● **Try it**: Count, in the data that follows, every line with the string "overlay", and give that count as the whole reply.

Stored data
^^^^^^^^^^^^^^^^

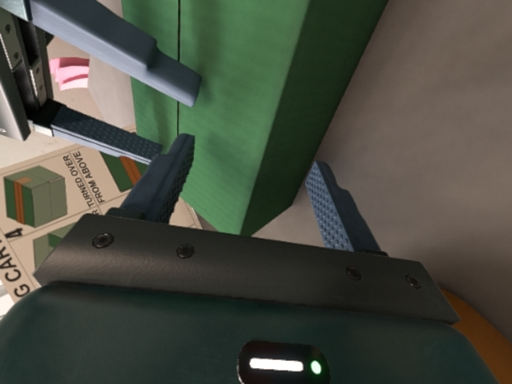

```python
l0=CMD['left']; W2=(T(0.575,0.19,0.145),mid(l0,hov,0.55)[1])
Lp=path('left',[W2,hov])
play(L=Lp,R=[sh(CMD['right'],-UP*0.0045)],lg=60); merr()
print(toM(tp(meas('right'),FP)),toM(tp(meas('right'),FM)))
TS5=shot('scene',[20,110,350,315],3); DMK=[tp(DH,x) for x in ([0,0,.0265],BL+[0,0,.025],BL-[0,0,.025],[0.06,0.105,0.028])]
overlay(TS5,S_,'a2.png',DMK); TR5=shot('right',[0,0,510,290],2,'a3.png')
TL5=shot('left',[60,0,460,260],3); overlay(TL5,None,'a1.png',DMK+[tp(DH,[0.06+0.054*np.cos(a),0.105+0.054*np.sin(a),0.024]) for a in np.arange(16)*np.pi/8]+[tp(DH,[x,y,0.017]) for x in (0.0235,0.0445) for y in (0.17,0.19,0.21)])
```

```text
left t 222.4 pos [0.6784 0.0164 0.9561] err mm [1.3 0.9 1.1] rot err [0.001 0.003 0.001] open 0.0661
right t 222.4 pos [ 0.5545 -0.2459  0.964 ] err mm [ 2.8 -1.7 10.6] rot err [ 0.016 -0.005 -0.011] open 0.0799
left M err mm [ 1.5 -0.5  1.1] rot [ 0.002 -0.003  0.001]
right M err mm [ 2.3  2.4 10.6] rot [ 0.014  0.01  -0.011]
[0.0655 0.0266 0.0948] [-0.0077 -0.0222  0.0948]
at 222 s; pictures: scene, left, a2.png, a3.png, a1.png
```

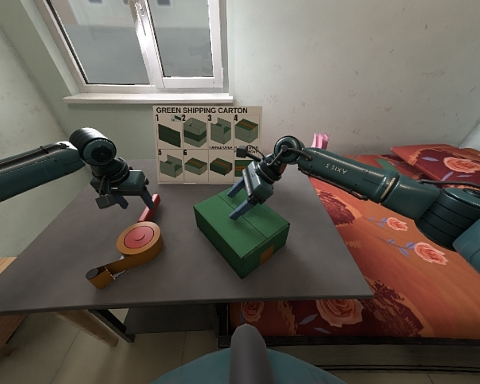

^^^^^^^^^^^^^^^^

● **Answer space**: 2